Parmi tous les néo-paganismes qui nous entourent et nous proposent ou nous imposent leurs idoles, il en est un plus insidieux que les autres : le culte de la conformité.

Votre véhicule personnel est-il conforme ? Le contrôle technique vient sanctionner périodiquement cette conformité sur x points de test. Certains sont de bon aloi, pour tenter d’interdire de circuler à des véhicules qui se révéleraient dangereux pour d’autres usagers de la route. Mais des asymétries existent : un vieux véhicule de petite taille dégagera moins de CO2 que certaines grosses cylindrées récentes et gourmandes en carburant. Pourtant, c’est le petit véhicule qui subira l’anathème et sera interdit de séjour dans certaines métropoles.

Dans les affaires aussi, et principalement dans le monde de la banque/finance/assurance, la conformité réglementaire est, depuis le scandale Enron et ses successeurs, un vrai sujet. Une chance, aussi : des prestataires en tout genre se gavent en outils et prestations pour que le message de la conformité puisse être assené avec vigueur. Il en va de même avec la conformité normative qui accompagne la qualité depuis l’émergence de ce concept à l’issue de la Seconde Guerre mondiale. La certification des états financiers relève de la même démarche. Cela revient toujours à afficher le bon point obtenu d’un tiers payé par les deniers de l’entreprise elle-même. Le cynique désabusé y verra beaucoup d’hypocrisie et déplorera les effets d’annonces de la forêt des tricheurs qui cache les arbrisseaux des quelques rares sérieux et leurs efforts sincères. Tous sont conformes, mais au prix de quelles contorsions ? Des confessionnaux des entreprises s’échappent parfois de retentissants scandales.

Et puis maintenant, nous-mêmes sommes appelés à devenir conformes avec l’outil de contrôle social que l’on appelle passe sanitaire. Par conséquent, il y a les élus, ceux qui ont accepté de se soumettre à l’injonction de participer à un essai vaccinal grandeur nature ou de se tester aussi fréquemment que nécessaire, et les damnés, les rebelles, les dissidents, les parias. Un apartheid d’un type nouveau est érigé pour sanctionner les non-conformes. Ce culte a aussi un clergé, le méchant avec la menace du châtiment (se faire vacciner entre deux policiers, se voir couper sa retraite) et le gentil avec la promesse d’un retour à la vie d’avant comme un paradis.

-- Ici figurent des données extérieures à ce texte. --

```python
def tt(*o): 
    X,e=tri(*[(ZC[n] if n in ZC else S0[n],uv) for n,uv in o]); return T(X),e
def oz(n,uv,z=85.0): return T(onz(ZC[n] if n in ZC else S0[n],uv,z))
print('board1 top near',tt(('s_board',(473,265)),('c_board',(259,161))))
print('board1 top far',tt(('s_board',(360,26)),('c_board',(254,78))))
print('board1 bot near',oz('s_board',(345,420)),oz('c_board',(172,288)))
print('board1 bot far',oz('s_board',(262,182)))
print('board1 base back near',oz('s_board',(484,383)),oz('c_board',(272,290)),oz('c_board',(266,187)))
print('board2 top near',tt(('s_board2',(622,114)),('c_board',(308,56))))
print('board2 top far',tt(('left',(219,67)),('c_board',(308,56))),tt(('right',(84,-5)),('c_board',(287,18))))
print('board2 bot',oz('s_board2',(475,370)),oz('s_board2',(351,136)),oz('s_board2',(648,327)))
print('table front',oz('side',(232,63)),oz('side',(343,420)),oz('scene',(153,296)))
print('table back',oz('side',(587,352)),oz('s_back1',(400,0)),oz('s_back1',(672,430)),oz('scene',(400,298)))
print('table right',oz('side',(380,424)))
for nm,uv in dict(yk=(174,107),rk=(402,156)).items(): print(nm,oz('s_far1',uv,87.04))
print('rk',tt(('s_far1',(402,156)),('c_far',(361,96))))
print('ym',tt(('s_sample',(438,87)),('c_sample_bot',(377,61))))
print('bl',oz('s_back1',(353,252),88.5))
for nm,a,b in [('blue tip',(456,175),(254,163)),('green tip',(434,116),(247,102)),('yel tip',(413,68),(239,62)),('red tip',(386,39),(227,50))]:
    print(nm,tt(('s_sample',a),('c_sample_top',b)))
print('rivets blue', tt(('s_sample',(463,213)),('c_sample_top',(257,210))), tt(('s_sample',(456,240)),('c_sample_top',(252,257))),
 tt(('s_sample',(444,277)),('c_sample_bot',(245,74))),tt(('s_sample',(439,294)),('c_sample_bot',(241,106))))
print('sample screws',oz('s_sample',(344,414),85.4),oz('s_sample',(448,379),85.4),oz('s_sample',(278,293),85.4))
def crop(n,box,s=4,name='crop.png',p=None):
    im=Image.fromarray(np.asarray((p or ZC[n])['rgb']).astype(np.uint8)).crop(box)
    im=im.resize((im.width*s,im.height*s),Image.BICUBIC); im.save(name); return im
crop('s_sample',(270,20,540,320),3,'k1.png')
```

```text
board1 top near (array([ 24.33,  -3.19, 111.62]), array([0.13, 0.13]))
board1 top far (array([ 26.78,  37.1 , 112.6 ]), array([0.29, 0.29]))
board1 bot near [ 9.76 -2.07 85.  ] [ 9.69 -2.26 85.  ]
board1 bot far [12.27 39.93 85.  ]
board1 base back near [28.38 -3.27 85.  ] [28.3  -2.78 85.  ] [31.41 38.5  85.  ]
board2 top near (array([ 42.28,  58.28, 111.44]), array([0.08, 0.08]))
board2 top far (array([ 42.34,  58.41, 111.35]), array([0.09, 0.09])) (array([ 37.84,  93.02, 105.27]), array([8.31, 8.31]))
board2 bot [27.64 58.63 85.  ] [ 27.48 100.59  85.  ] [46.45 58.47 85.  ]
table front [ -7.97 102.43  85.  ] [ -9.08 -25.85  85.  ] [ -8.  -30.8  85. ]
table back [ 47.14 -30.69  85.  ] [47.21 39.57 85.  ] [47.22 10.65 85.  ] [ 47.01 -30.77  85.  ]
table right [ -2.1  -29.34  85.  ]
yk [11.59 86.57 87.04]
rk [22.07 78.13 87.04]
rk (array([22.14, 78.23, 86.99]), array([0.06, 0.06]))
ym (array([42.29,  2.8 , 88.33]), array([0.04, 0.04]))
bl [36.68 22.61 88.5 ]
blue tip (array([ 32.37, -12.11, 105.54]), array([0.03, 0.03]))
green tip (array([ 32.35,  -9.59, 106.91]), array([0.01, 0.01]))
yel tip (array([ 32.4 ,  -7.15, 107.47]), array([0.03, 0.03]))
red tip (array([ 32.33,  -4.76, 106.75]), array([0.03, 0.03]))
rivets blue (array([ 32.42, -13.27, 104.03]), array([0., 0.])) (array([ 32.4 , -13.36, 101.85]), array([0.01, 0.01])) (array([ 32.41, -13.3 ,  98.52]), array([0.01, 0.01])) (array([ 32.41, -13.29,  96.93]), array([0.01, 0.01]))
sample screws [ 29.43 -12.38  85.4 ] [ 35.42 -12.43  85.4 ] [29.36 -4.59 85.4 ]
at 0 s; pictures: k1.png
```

Demain, ce pourrait être plus sophistiqué. Votre note au crédit social chinois pourrait être établie suivant des critères objectifs. Vous gagnerez sans doute des points en aidant les pauvres ou vos vieux parents, en donnant votre sang, en restant solvable, en approuvant le gouvernement sur les réseaux sociaux, en vous investissant dans du caritatif. Vous en perdrez peut-être si vous critiquez le gouvernement, diffusez des rumeurs, participez à un culte, trichez à un jeu en ligne, conduisez en état d’ébriété ou traversez en dehors des clous. Suivant votre note, vous obtiendrez des carottes (passe-droits, coupe-files, priorités diverses, accès au crédit, rabais d’impôts ou sur des tarifs publics) ou des coups de bâton (exclusion de services sociaux ou publics, de la fonction publique, de certains transports collectifs, limitation de l’accès au crédit, stigmatisation publique). Une virtus mesurée en temps réel par algorithme.

Il y a quelques années, Emmanuel Toniutti concluait un événement organisé par Fidal sur l’éthique et la conformité, et il a singulièrement élevé le débat. Il nous a dit que la conformité, c’est blanc ou noir, alors que l’éthique, c’est des nuances de gris (sans doute pas 50). Que l’éthique est un point d’équilibre entre le courage et la prudence. Que nous nous levons tous les matins avec la peur de mourir et l’envie d’être aimé. Que sous stress, toute décision est émotionnelle. Qu’il importe de maîtriser nos émotions et de rechercher la vérité.

La conformité n’est pas le synonyme du bien. Il faut abattre ses autels comme ceux d’idoles factices (c’est un pléonasme).